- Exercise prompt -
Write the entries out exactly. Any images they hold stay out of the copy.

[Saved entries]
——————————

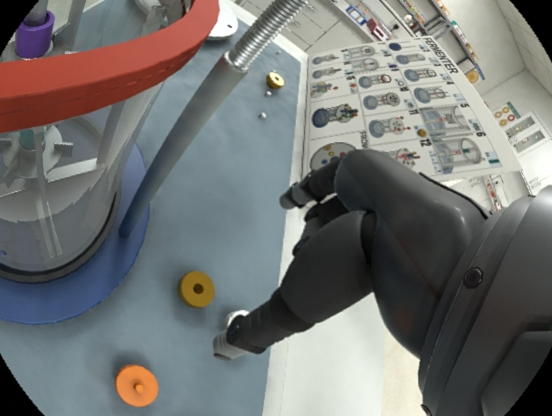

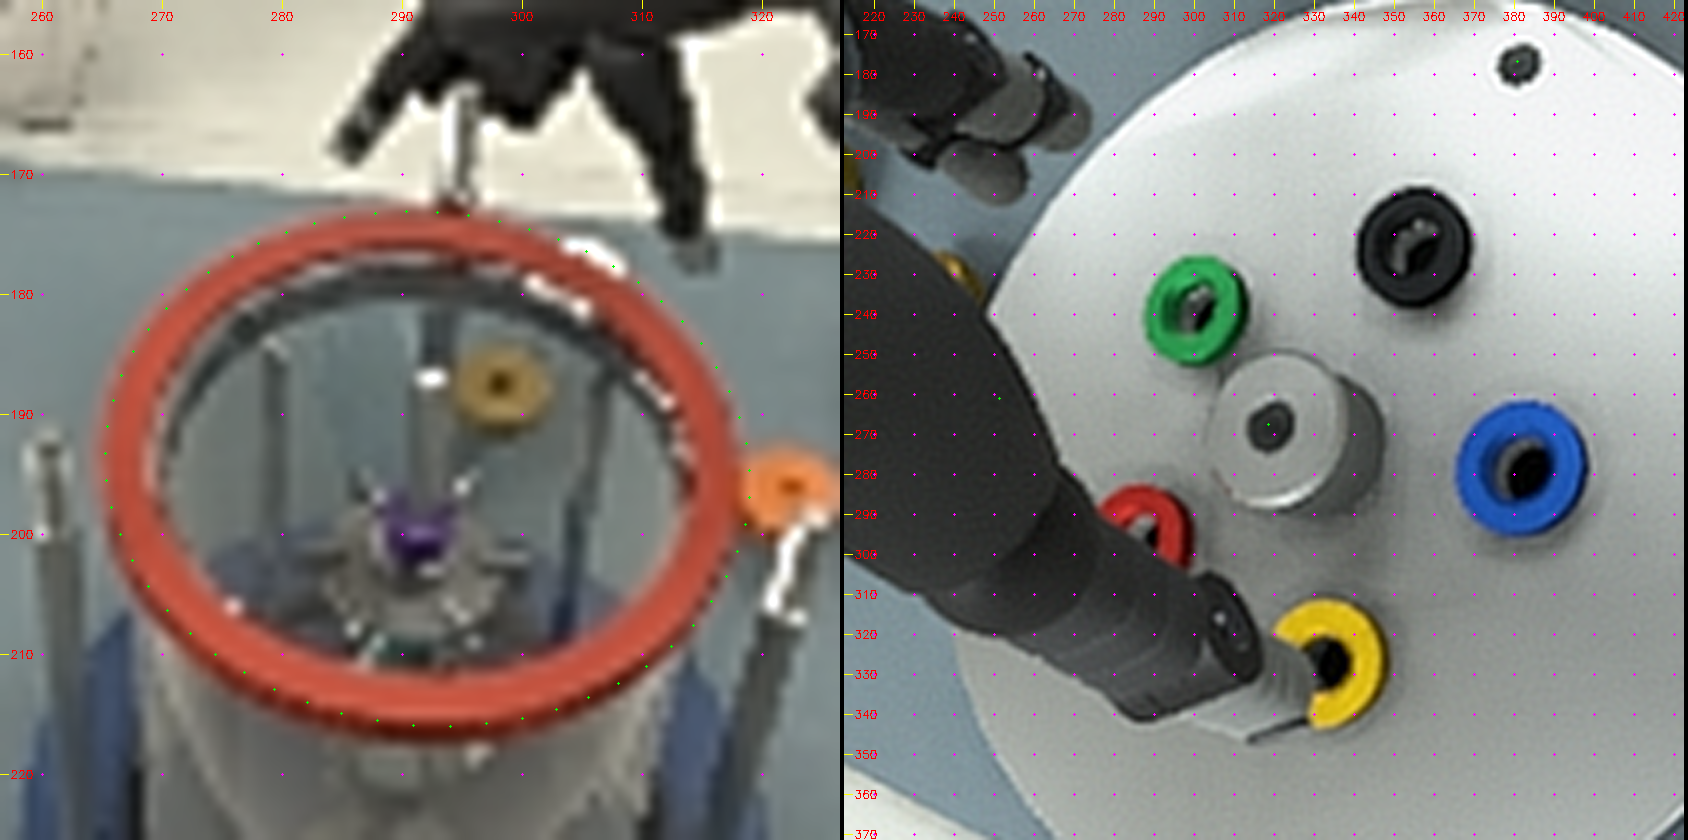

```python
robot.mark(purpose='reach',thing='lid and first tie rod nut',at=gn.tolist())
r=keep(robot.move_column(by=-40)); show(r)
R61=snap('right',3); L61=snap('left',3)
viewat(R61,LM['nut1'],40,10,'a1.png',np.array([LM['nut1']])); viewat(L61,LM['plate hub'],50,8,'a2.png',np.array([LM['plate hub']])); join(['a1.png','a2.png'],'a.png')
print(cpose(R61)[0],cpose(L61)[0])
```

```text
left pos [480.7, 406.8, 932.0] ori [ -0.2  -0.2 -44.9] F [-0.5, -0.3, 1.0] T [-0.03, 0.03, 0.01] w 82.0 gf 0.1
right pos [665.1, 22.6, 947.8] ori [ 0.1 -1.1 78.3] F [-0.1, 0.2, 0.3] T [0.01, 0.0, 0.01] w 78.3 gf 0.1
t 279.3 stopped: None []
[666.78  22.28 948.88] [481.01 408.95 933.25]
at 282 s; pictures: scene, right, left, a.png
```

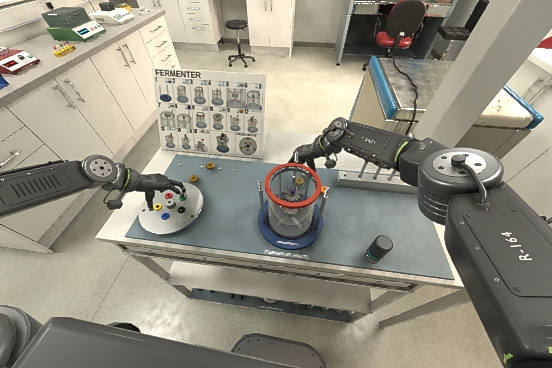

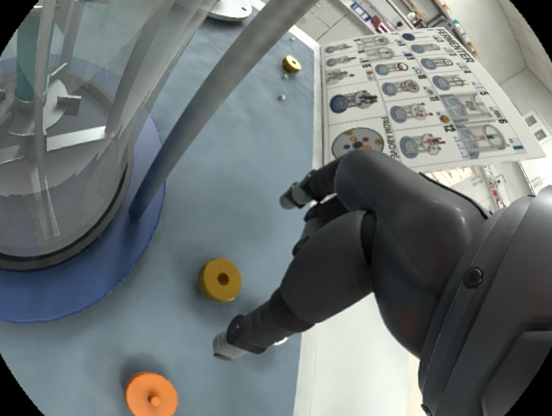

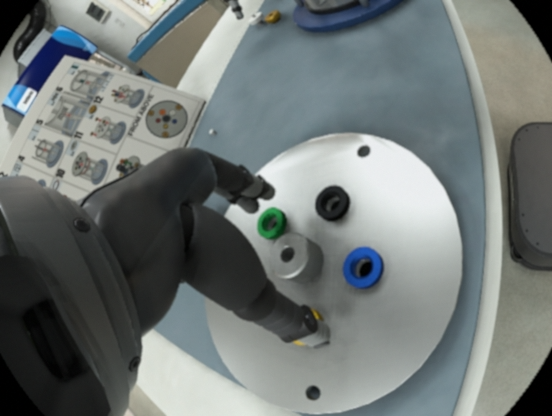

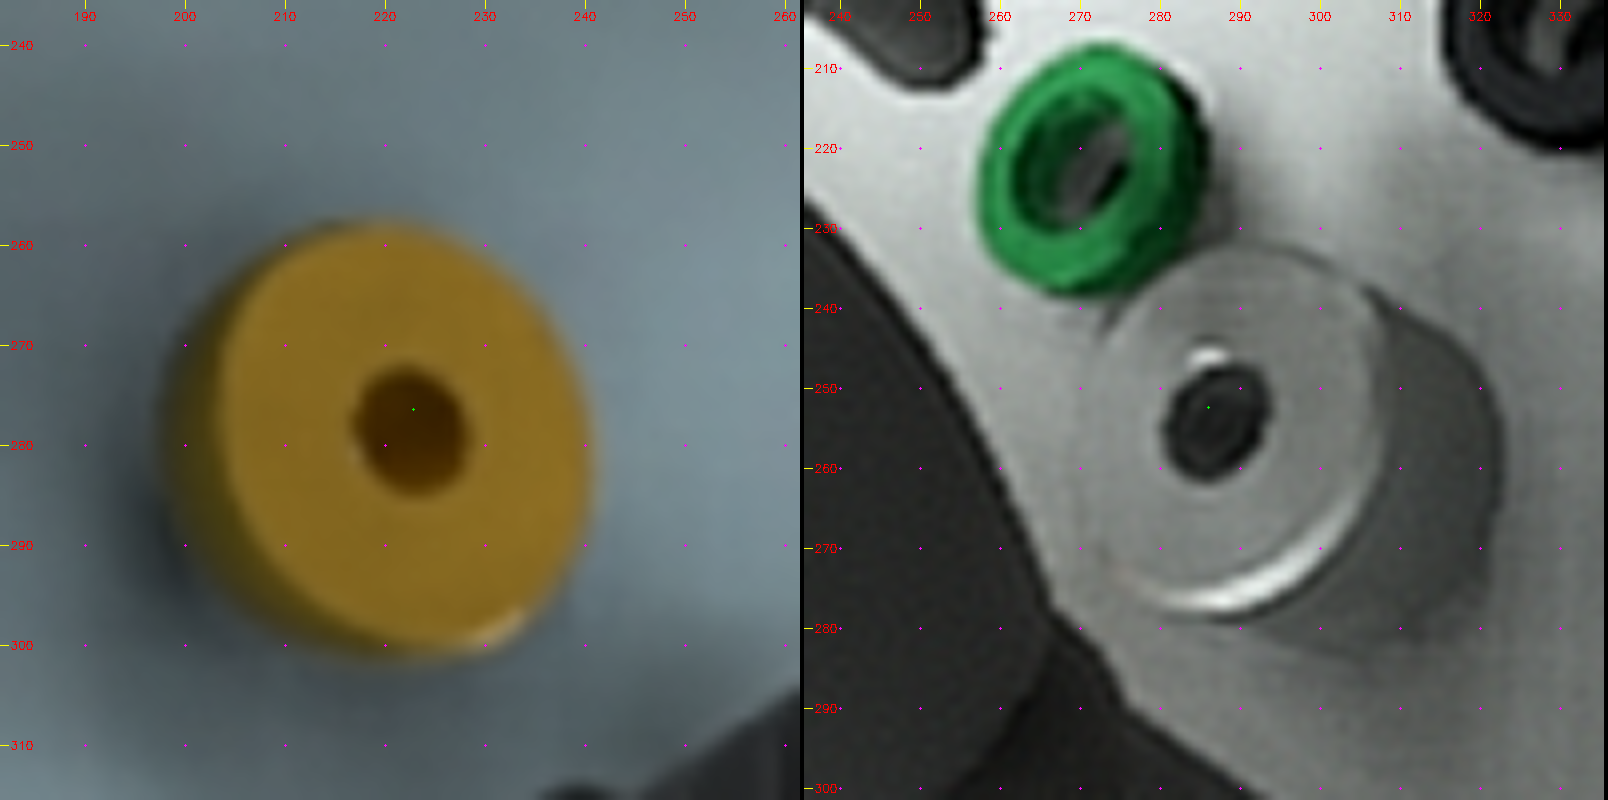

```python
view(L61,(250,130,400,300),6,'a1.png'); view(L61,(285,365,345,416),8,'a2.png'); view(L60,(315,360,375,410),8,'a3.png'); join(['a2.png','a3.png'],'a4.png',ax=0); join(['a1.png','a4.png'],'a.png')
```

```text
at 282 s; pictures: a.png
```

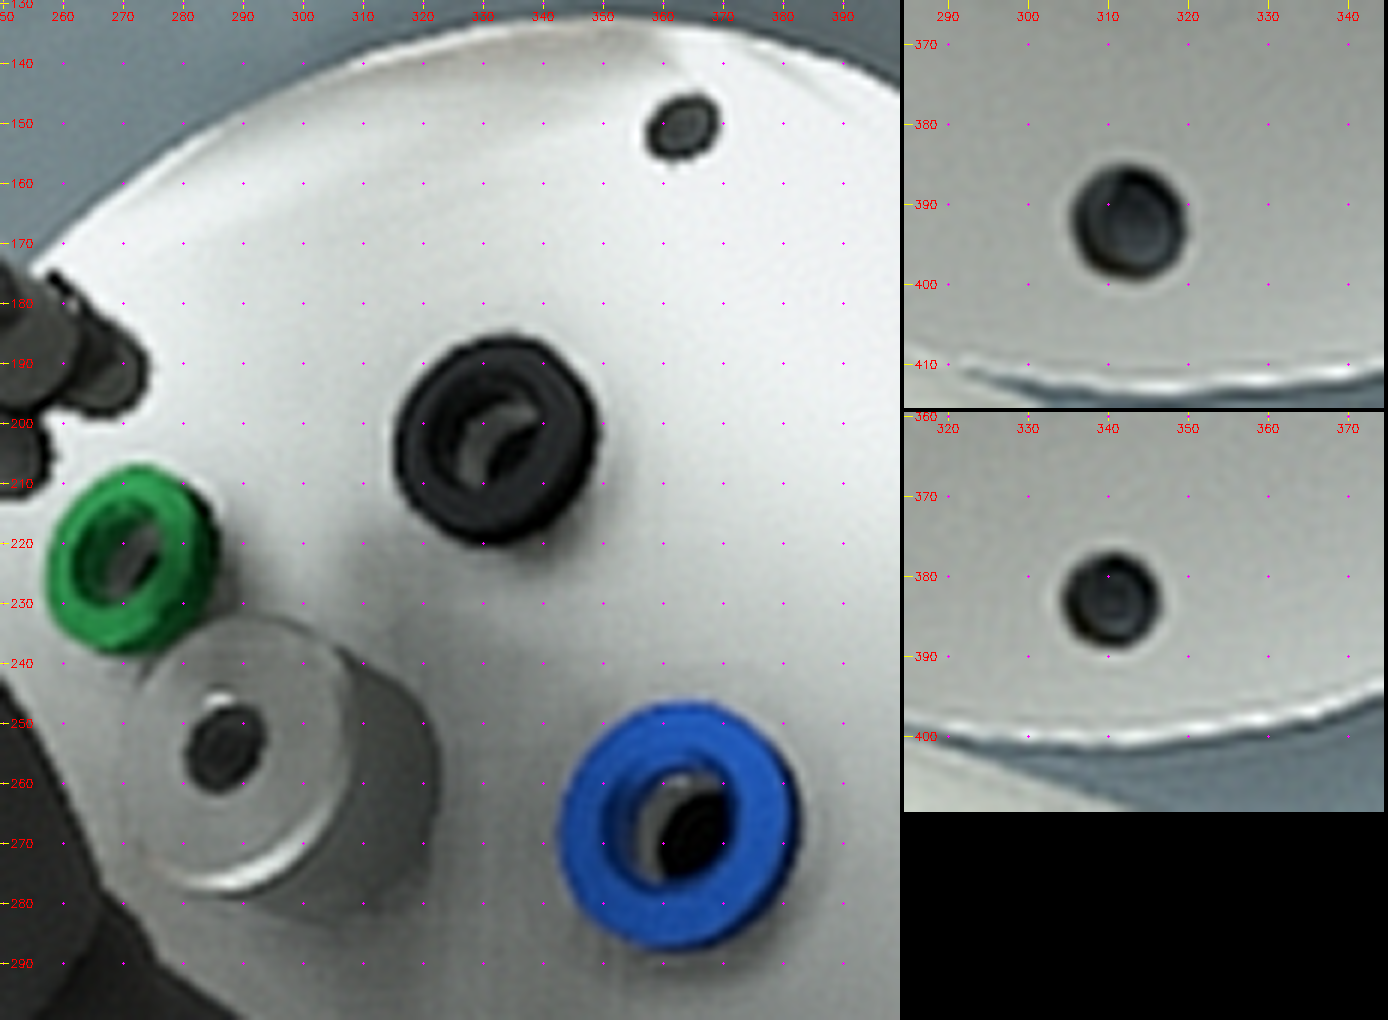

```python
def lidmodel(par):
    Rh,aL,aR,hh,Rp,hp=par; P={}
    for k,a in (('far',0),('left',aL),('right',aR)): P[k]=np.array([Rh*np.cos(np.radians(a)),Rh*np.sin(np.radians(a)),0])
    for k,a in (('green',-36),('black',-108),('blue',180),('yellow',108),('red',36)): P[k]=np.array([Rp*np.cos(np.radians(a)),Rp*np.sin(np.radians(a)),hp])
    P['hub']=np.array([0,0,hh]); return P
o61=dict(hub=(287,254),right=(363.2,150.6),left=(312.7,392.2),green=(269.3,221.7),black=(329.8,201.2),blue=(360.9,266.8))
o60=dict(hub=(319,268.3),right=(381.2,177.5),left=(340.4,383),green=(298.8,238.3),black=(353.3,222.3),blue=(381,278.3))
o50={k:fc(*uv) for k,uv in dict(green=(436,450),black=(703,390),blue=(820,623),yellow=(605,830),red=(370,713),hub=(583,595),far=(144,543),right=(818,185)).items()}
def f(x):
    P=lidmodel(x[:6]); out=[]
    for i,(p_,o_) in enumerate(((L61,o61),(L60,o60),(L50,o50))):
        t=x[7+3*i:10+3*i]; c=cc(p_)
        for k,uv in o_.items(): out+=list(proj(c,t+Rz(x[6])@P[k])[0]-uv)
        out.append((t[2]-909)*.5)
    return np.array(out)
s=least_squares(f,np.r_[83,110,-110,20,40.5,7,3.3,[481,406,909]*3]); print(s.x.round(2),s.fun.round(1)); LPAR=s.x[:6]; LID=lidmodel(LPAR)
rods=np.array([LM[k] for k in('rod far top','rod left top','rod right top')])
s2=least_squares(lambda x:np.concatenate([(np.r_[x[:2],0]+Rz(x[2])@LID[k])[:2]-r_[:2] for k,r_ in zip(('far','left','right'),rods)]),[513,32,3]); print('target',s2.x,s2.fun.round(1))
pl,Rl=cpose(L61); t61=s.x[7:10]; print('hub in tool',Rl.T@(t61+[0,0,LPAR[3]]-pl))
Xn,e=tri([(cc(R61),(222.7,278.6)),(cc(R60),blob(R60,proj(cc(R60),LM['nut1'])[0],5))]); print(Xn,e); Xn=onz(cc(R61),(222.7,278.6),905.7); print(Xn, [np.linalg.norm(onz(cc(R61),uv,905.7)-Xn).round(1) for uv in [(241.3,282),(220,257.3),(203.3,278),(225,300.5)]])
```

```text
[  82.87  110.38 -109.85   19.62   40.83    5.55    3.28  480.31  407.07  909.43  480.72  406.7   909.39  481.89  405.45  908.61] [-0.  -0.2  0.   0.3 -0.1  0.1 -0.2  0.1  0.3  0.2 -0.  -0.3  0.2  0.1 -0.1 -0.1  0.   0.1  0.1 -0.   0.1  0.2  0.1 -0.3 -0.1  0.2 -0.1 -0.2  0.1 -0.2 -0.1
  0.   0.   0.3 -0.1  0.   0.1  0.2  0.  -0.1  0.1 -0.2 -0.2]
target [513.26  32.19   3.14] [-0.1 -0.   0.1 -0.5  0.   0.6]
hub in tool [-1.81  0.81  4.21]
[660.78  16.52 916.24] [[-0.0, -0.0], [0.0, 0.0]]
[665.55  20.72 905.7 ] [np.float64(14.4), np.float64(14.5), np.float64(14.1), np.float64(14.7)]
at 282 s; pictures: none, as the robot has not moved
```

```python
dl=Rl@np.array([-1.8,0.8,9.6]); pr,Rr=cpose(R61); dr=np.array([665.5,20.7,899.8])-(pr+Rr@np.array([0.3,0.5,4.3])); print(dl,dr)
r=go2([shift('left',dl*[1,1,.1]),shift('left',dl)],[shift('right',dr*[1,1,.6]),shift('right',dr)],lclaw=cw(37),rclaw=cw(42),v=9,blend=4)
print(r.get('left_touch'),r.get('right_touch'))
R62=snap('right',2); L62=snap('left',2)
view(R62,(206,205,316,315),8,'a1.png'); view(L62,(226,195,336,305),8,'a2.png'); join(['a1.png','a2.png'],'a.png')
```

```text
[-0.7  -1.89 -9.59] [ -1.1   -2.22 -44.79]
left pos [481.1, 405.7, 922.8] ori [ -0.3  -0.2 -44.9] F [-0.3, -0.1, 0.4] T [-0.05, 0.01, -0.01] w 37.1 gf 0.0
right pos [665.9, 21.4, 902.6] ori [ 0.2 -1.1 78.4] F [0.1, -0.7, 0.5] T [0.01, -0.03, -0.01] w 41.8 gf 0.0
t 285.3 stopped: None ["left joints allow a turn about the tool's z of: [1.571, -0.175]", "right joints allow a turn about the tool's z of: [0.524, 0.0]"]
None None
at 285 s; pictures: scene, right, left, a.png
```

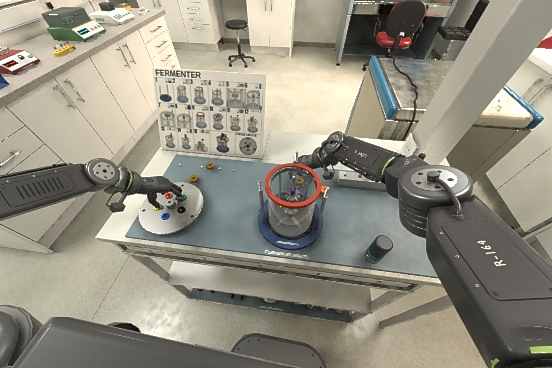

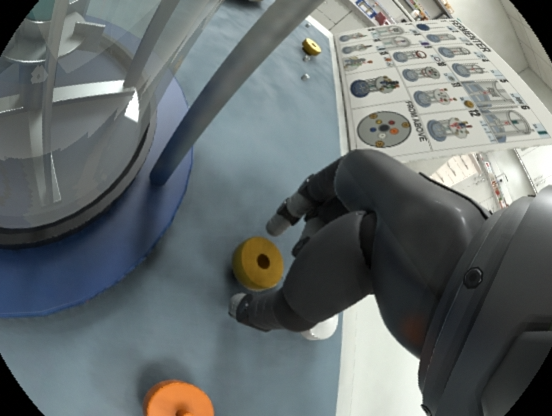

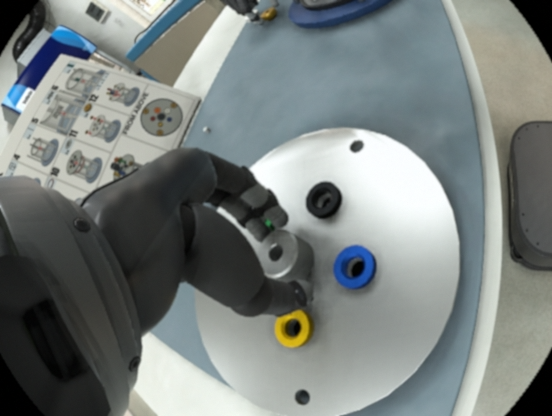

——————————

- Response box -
```python
robot.mark(purpose='reach',thing='lid and first tie rod nut',at=gn.tolist())
r=keep(robot.move_column(by=-40)); show(r)
R61=snap('right',3); L61=snap('left',3)
viewat(R61,LM['nut1'],40,10,'a1.png',np.array([LM['nut1']])); viewat(L61,LM['plate hub'],50,8,'a2.png',np.array([LM['plate hub']])); join(['a1.png','a2.png'],'a.png')
print(cpose(R61)[0],cpose(L61)[0])
```

```text
left pos [480.7, 406.8, 932.0] ori [ -0.2  -0.2 -44.9] F [-0.5, -0.3, 1.0] T [-0.03, 0.03, 0.01] w 82.0 gf 0.1
right pos [665.1, 22.6, 947.8] ori [ 0.1 -1.1 78.3] F [-0.1, 0.2, 0.3] T [0.01, 0.0, 0.01] w 78.3 gf 0.1
t 279.3 stopped: None []
[666.78  22.28 948.88] [481.01 408.95 933.25]
at 282 s; pictures: scene, right, left, a.png
```





```python
view(L61,(250,130,400,300),6,'a1.png'); view(L61,(285,365,345,416),8,'a2.png'); view(L60,(315,360,375,410),8,'a3.png'); join(['a2.png','a3.png'],'a4.png',ax=0); join(['a1.png','a4.png'],'a.png')
```

```text
at 282 s; pictures: a.png
```


```python
def lidmodel(par):
    Rh,aL,aR,hh,Rp,hp=par; P={}
    for k,a in (('far',0),('left',aL),('right',aR)): P[k]=np.array([Rh*np.cos(np.radians(a)),Rh*np.sin(np.radians(a)),0])
    for k,a in (('green',-36),('black',-108),('blue',180),('yellow',108),('red',36)): P[k]=np.array([Rp*np.cos(np.radians(a)),Rp*np.sin(np.radians(a)),hp])
    P['hub']=np.array([0,0,hh]); return P
o61=dict(hub=(287,254),right=(363.2,150.6),left=(312.7,392.2),green=(269.3,221.7),black=(329.8,201.2),blue=(360.9,266.8))
o60=dict(hub=(319,268.3),right=(381.2,177.5),left=(340.4,383),green=(298.8,238.3),black=(353.3,222.3),blue=(381,278.3))
o50={k:fc(*uv) for k,uv in dict(green=(436,450),black=(703,390),blue=(820,623),yellow=(605,830),red=(370,713),hub=(583,595),far=(144,543),right=(818,185)).items()}
def f(x):
    P=lidmodel(x[:6]); out=[]
    for i,(p_,o_) in enumerate(((L61,o61),(L60,o60),(L50,o50))):
        t=x[7+3*i:10+3*i]; c=cc(p_)
        for k,uv in o_.items(): out+=list(proj(c,t+Rz(x[6])@P[k])[0]-uv)
        out.append((t[2]-909)*.5)
    return np.array(out)
s=least_squares(f,np.r_[83,110,-110,20,40.5,7,3.3,[481,406,909]*3]); print(s.x.round(2),s.fun.round(1)); LPAR=s.x[:6]; LID=lidmodel(LPAR)
rods=np.array([LM[k] for k in('rod far top','rod left top','rod right top')])
s2=least_squares(lambda x:np.concatenate([(np.r_[x[:2],0]+Rz(x[2])@LID[k])[:2]-r_[:2] for k,r_ in zip(('far','left','right'),rods)]),[513,32,3]); print('target',s2.x,s2.fun.round(1))
pl,Rl=cpose(L61); t61=s.x[7:10]; print('hub in tool',Rl.T@(t61+[0,0,LPAR[3]]-pl))
Xn,e=tri([(cc(R61),(222.7,278.6)),(cc(R60),blob(R60,proj(cc(R60),LM['nut1'])[0],5))]); print(Xn,e); Xn=onz(cc(R61),(222.7,278.6),905.7); print(Xn, [np.linalg.norm(onz(cc(R61),uv,905.7)-Xn).round(1) for uv in [(241.3,282),(220,257.3),(203.3,278),(225,300.5)]])
```

```text
[  82.87  110.38 -109.85   19.62   40.83    5.55    3.28  480.31  407.07  909.43  480.72  406.7   909.39  481.89  405.45  908.61] [-0.  -0.2  0.   0.3 -0.1  0.1 -0.2  0.1  0.3  0.2 -0.  -0.3  0.2  0.1 -0.1 -0.1  0.   0.1  0.1 -0.   0.1  0.2  0.1 -0.3 -0.1  0.2 -0.1 -0.2  0.1 -0.2 -0.1
  0.   0.   0.3 -0.1  0.   0.1  0.2  0.  -0.1  0.1 -0.2 -0.2]
target [513.26  32.19   3.14] [-0.1 -0.   0.1 -0.5  0.   0.6]
hub in tool [-1.81  0.81  4.21]
[660.78  16.52 916.24] [[-0.0, -0.0], [0.0, 0.0]]
[665.55  20.72 905.7 ] [np.float64(14.4), np.float64(14.5), np.float64(14.1), np.float64(14.7)]
at 282 s; pictures: none, as the robot has not moved
```

```python
dl=Rl@np.array([-1.8,0.8,9.6]); pr,Rr=cpose(R61); dr=np.array([665.5,20.7,899.8])-(pr+Rr@np.array([0.3,0.5,4.3])); print(dl,dr)
r=go2([shift('left',dl*[1,1,.1]),shift('left',dl)],[shift('right',dr*[1,1,.6]),shift('right',dr)],lclaw=cw(37),rclaw=cw(42),v=9,blend=4)
print(r.get('left_touch'),r.get('right_touch'))
R62=snap('right',2); L62=snap('left',2)
view(R62,(206,205,316,315),8,'a1.png'); view(L62,(226,195,336,305),8,'a2.png'); join(['a1.png','a2.png'],'a.png')
```

```text
[-0.7  -1.89 -9.59] [ -1.1   -2.22 -44.79]
left pos [481.1, 405.7, 922.8] ori [ -0.3  -0.2 -44.9] F [-0.3, -0.1, 0.4] T [-0.05, 0.01, -0.01] w 37.1 gf 0.0
right pos [665.9, 21.4, 902.6] ori [ 0.2 -1.1 78.4] F [0.1, -0.7, 0.5] T [0.01, -0.03, -0.01] w 41.8 gf 0.0
t 285.3 stopped: None ["left joints allow a turn about the tool's z of: [1.571, -0.175]", "right joints allow a turn about the tool's z of: [0.524, 0.0]"]
None None
at 285 s; pictures: scene, right, left, a.png
```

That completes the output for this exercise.